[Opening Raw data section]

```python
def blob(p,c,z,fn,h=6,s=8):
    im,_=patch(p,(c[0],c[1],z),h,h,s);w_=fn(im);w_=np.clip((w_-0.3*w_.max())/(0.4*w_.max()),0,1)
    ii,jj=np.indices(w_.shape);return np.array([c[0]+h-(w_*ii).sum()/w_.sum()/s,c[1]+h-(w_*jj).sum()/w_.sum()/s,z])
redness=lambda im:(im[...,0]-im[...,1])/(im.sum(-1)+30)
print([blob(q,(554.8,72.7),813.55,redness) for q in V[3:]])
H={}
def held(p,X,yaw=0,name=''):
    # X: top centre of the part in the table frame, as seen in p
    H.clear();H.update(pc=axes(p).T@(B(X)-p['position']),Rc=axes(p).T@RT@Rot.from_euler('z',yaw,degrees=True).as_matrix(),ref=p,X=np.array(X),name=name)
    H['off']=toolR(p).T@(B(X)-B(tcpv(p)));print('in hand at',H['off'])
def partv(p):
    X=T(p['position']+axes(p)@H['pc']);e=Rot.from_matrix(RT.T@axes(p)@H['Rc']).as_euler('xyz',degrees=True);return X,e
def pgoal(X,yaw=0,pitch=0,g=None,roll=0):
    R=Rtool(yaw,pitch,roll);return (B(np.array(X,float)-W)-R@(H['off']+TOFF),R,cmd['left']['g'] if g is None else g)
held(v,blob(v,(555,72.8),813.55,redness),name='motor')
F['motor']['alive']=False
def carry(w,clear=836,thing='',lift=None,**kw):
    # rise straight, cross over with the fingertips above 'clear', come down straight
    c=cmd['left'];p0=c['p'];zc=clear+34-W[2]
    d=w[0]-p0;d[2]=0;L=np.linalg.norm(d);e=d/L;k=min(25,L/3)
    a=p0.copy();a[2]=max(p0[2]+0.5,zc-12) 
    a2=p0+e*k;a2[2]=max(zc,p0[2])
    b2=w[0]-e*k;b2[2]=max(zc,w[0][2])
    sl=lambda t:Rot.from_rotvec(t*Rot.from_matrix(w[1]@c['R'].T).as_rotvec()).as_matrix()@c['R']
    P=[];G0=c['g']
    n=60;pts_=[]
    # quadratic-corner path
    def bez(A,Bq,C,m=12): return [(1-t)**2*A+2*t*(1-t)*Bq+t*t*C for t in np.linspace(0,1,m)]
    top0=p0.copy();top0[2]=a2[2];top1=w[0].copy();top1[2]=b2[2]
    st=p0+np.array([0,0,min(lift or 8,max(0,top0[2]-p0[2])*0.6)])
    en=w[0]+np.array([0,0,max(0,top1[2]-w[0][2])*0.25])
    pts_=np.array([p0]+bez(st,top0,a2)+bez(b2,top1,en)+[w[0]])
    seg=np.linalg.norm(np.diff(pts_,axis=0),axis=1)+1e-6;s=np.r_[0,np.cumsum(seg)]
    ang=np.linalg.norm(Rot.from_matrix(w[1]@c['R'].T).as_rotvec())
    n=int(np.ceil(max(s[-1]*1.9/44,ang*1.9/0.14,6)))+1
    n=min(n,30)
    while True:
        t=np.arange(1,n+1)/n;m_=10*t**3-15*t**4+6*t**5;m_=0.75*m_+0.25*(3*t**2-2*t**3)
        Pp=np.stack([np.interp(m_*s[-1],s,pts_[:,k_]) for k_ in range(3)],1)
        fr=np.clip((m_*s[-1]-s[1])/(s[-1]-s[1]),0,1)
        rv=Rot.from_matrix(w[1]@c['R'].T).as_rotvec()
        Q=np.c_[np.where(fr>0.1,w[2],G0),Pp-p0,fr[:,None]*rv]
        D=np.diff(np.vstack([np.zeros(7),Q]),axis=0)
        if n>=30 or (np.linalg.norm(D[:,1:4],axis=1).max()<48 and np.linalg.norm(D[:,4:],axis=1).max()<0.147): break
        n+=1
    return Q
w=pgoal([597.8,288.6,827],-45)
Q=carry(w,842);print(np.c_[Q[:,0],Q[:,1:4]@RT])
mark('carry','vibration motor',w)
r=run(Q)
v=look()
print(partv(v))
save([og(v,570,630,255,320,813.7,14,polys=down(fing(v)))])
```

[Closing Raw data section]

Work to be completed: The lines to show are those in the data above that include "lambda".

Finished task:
redness=lambda im:(im[...,0]-im[...,1])/(im.sum(-1)+30)
    sl=lambda t:Rot.from_rotvec(t*Rot.from_matrix(w[1]@c['R'].T).as_rotvec()).as_matrix()@c['R']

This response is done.